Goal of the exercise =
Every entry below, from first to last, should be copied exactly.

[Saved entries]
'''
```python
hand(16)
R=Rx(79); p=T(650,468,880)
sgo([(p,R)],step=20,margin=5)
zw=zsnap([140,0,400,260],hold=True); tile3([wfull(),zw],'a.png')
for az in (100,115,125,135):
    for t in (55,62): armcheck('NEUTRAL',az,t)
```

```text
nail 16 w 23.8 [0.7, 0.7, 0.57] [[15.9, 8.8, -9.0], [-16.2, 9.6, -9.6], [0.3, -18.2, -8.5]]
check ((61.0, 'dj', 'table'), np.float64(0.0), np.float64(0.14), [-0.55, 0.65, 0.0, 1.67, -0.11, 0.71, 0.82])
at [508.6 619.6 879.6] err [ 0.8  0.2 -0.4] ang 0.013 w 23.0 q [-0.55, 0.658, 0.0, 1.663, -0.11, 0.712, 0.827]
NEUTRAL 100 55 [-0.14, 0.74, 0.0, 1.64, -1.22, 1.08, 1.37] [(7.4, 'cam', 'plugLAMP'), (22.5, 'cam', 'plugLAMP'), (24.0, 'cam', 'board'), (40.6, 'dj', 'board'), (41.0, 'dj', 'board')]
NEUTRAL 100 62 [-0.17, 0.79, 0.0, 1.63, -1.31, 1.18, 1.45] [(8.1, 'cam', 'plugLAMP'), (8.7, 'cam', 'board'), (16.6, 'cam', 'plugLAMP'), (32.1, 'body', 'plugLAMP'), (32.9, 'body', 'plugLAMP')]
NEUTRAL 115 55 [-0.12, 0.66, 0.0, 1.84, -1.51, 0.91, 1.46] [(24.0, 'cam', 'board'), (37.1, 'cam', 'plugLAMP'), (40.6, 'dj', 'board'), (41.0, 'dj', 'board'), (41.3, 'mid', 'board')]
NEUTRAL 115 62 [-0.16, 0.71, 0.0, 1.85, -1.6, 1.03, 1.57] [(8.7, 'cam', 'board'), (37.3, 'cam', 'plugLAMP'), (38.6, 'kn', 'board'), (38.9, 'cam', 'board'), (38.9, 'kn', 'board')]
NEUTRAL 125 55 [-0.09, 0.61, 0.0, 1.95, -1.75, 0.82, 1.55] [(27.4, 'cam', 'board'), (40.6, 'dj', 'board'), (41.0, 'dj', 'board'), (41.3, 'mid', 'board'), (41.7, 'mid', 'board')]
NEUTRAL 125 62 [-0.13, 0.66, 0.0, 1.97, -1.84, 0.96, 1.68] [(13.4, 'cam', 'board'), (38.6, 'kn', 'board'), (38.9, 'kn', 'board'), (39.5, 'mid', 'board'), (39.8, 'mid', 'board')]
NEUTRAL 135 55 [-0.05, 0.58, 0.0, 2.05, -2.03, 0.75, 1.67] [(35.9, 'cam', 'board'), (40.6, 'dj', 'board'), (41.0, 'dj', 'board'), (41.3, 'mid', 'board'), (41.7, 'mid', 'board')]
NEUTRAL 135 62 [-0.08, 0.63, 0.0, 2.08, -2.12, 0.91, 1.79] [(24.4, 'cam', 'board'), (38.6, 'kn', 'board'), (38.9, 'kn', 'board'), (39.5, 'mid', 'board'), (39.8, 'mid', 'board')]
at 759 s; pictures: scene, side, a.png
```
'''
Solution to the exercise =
```python
hand(16)
R=Rx(79); p=T(650,468,880)
sgo([(p,R)],step=20,margin=5)
zw=zsnap([140,0,400,260],hold=True); tile3([wfull(),zw],'a.png')
for az in (100,115,125,135):
    for t in (55,62): armcheck('NEUTRAL',az,t)
```

```text
nail 16 w 23.8 [0.7, 0.7, 0.57] [[15.9, 8.8, -9.0], [-16.2, 9.6, -9.6], [0.3, -18.2, -8.5]]
check ((61.0, 'dj', 'table'), np.float64(0.0), np.float64(0.14), [-0.55, 0.65, 0.0, 1.67, -0.11, 0.71, 0.82])
at [508.6 619.6 879.6] err [ 0.8  0.2 -0.4] ang 0.013 w 23.0 q [-0.55, 0.658, 0.0, 1.663, -0.11, 0.712, 0.827]
NEUTRAL 100 55 [-0.14, 0.74, 0.0, 1.64, -1.22, 1.08, 1.37] [(7.4, 'cam', 'plugLAMP'), (22.5, 'cam', 'plugLAMP'), (24.0, 'cam', 'board'), (40.6, 'dj', 'board'), (41.0, 'dj', 'board')]
NEUTRAL 100 62 [-0.17, 0.79, 0.0, 1.63, -1.31, 1.18, 1.45] [(8.1, 'cam', 'plugLAMP'), (8.7, 'cam', 'board'), (16.6, 'cam', 'plugLAMP'), (32.1, 'body', 'plugLAMP'), (32.9, 'body', 'plugLAMP')]
NEUTRAL 115 55 [-0.12, 0.66, 0.0, 1.84, -1.51, 0.91, 1.46] [(24.0, 'cam', 'board'), (37.1, 'cam', 'plugLAMP'), (40.6, 'dj', 'board'), (41.0, 'dj', 'board'), (41.3, 'mid', 'board')]
NEUTRAL 115 62 [-0.16, 0.71, 0.0, 1.85, -1.6, 1.03, 1.57] [(8.7, 'cam', 'board'), (37.3, 'cam', 'plugLAMP'), (38.6, 'kn', 'board'), (38.9, 'cam', 'board'), (38.9, 'kn', 'board')]
NEUTRAL 125 55 [-0.09, 0.61, 0.0, 1.95, -1.75, 0.82, 1.55] [(27.4, 'cam', 'board'), (40.6, 'dj', 'board'), (41.0, 'dj', 'board'), (41.3, 'mid', 'board'), (41.7, 'mid', 'board')]
NEUTRAL 125 62 [-0.13, 0.66, 0.0, 1.97, -1.84, 0.96, 1.68] [(13.4, 'cam', 'board'), (38.6, 'kn', 'board'), (38.9, 'kn', 'board'), (39.5, 'mid', 'board'), (39.8, 'mid', 'board')]
NEUTRAL 135 55 [-0.05, 0.58, 0.0, 2.05, -2.03, 0.75, 1.67] [(35.9, 'cam', 'board'), (40.6, 'dj', 'board'), (41.0, 'dj', 'board'), (41.3, 'mid', 'board'), (41.7, 'mid', 'board')]
NEUTRAL 135 62 [-0.08, 0.63, 0.0, 2.08, -2.12, 0.91, 1.79] [(24.4, 'cam', 'board'), (38.6, 'kn', 'board'), (38.9, 'kn', 'board'), (39.5, 'mid', 'board'), (39.8, 'mid', 'board')]
at 759 s; pictures: scene, side, a.png
```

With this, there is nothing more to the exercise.